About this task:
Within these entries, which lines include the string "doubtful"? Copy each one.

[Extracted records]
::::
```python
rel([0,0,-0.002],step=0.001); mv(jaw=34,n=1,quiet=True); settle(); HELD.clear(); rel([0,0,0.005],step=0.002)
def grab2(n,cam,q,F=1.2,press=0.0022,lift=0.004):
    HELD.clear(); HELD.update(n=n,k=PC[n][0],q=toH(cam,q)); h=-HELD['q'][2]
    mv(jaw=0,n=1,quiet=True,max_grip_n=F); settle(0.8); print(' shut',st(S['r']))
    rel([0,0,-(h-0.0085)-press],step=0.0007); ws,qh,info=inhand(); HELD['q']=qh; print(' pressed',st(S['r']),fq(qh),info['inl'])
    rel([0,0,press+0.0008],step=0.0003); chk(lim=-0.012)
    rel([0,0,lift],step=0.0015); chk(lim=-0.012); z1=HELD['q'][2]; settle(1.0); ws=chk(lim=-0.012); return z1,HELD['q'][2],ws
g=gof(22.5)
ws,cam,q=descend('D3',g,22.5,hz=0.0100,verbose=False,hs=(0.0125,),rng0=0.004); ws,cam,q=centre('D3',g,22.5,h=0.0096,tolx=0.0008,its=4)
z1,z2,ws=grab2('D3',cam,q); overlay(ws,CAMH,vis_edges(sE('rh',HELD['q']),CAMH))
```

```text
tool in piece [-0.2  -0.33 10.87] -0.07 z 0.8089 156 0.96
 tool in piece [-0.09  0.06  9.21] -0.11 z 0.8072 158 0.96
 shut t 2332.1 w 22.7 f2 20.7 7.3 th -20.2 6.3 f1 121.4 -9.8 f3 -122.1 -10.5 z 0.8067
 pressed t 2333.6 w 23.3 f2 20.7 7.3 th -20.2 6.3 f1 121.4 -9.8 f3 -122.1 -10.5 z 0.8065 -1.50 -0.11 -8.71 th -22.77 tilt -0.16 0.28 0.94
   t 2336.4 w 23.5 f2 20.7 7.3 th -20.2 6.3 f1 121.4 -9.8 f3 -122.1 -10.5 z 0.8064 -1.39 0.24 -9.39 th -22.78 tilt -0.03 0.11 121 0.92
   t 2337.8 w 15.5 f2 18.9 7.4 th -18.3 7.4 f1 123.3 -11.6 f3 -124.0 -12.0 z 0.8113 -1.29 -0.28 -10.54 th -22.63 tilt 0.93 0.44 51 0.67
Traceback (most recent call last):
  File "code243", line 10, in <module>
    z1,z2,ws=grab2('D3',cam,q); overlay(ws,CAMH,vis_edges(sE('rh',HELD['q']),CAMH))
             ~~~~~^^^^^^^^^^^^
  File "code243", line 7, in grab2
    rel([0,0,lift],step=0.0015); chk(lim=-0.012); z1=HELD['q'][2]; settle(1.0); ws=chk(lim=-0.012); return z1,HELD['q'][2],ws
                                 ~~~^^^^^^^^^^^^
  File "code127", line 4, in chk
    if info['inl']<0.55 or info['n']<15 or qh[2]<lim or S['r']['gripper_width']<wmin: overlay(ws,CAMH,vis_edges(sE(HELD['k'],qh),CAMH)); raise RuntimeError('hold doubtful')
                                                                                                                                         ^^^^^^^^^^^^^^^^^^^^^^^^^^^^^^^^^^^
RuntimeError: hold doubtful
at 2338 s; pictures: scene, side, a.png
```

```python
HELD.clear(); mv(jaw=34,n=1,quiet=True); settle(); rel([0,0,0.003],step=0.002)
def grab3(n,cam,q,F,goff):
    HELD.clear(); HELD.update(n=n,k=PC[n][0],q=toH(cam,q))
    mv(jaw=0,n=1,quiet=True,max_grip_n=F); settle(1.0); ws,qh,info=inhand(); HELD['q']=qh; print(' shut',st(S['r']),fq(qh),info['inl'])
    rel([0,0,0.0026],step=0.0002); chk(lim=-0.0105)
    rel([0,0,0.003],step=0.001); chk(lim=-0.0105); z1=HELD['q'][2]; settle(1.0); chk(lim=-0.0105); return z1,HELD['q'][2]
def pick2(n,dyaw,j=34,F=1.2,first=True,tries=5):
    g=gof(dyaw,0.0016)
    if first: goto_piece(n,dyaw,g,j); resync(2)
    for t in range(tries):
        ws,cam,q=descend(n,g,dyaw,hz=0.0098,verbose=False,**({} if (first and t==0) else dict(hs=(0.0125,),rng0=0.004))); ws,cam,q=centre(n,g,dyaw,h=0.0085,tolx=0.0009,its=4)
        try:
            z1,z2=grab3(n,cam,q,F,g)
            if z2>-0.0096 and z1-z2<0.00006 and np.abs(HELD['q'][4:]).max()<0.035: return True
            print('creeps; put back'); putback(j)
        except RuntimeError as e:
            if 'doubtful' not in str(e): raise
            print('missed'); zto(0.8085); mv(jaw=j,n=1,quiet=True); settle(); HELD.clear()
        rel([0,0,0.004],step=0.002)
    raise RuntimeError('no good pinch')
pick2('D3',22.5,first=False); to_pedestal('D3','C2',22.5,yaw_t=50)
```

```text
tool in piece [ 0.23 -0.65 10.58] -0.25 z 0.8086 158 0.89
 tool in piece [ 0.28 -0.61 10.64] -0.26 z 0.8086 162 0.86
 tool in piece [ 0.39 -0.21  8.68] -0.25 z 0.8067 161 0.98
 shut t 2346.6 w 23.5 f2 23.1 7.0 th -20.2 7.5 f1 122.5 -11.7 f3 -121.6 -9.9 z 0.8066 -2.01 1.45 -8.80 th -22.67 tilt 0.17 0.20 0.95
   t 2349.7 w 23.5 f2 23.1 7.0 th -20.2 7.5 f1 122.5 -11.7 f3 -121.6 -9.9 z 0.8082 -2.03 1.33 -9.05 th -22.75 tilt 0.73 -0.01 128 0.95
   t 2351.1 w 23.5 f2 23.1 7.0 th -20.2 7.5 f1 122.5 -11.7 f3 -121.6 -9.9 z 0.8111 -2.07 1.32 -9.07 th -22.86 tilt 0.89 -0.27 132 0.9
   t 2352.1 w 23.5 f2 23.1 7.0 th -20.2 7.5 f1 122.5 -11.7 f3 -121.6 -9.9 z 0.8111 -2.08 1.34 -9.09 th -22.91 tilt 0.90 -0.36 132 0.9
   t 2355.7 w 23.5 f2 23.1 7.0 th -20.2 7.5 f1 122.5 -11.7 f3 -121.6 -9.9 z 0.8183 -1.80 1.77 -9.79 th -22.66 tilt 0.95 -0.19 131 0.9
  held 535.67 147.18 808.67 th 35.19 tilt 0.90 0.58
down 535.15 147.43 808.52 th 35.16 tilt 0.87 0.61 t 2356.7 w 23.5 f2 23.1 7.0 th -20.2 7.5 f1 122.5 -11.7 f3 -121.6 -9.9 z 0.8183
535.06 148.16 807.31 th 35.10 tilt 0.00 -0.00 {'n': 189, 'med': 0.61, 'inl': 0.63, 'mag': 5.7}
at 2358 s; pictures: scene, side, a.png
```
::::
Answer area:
    if info['inl']<0.55 or info['n']<15 or qh[2]<lim or S['r']['gripper_width']<wmin: overlay(ws,CAMH,vis_edges(sE(HELD['k'],qh),CAMH)); raise RuntimeError('hold doubtful')
RuntimeError: hold doubtful
            if 'doubtful' not in str(e): raise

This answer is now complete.